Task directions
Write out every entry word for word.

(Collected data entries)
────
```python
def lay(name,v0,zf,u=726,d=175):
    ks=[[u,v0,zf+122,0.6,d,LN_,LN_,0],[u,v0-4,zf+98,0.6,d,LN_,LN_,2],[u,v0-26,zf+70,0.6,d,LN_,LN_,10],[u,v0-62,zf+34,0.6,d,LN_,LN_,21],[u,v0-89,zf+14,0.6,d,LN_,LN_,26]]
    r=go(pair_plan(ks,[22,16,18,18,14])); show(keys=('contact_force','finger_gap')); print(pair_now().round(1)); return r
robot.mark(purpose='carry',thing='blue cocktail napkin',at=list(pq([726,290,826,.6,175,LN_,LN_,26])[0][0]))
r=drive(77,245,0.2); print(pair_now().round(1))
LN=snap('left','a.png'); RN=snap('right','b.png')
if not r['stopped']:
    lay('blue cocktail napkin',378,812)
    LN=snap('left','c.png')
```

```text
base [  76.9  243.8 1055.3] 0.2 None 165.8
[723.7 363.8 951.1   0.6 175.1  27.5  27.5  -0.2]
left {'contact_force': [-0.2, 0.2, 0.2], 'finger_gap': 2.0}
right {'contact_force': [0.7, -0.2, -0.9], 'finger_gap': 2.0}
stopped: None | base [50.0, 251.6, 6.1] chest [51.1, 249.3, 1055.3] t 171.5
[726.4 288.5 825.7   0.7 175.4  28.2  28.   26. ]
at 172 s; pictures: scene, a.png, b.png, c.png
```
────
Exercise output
```python
def lay(name,v0,zf,u=726,d=175):
    ks=[[u,v0,zf+122,0.6,d,LN_,LN_,0],[u,v0-4,zf+98,0.6,d,LN_,LN_,2],[u,v0-26,zf+70,0.6,d,LN_,LN_,10],[u,v0-62,zf+34,0.6,d,LN_,LN_,21],[u,v0-89,zf+14,0.6,d,LN_,LN_,26]]
    r=go(pair_plan(ks,[22,16,18,18,14])); show(keys=('contact_force','finger_gap')); print(pair_now().round(1)); return r
robot.mark(purpose='carry',thing='blue cocktail napkin',at=list(pq([726,290,826,.6,175,LN_,LN_,26])[0][0]))
r=drive(77,245,0.2); print(pair_now().round(1))
LN=snap('left','a.png'); RN=snap('right','b.png')
if not r['stopped']:
    lay('blue cocktail napkin',378,812)
    LN=snap('left','c.png')
```

```text
base [  76.9  243.8 1055.3] 0.2 None 165.8
[723.7 363.8 951.1   0.6 175.1  27.5  27.5  -0.2]
left {'contact_force': [-0.2, 0.2, 0.2], 'finger_gap': 2.0}
right {'contact_force': [0.7, -0.2, -0.9], 'finger_gap': 2.0}
stopped: None | base [50.0, 251.6, 6.1] chest [51.1, 249.3, 1055.3] t 171.5
[726.4 288.5 825.7   0.7 175.4  28.2  28.   26. ]
at 172 s; pictures: scene, a.png, b.png, c.png
```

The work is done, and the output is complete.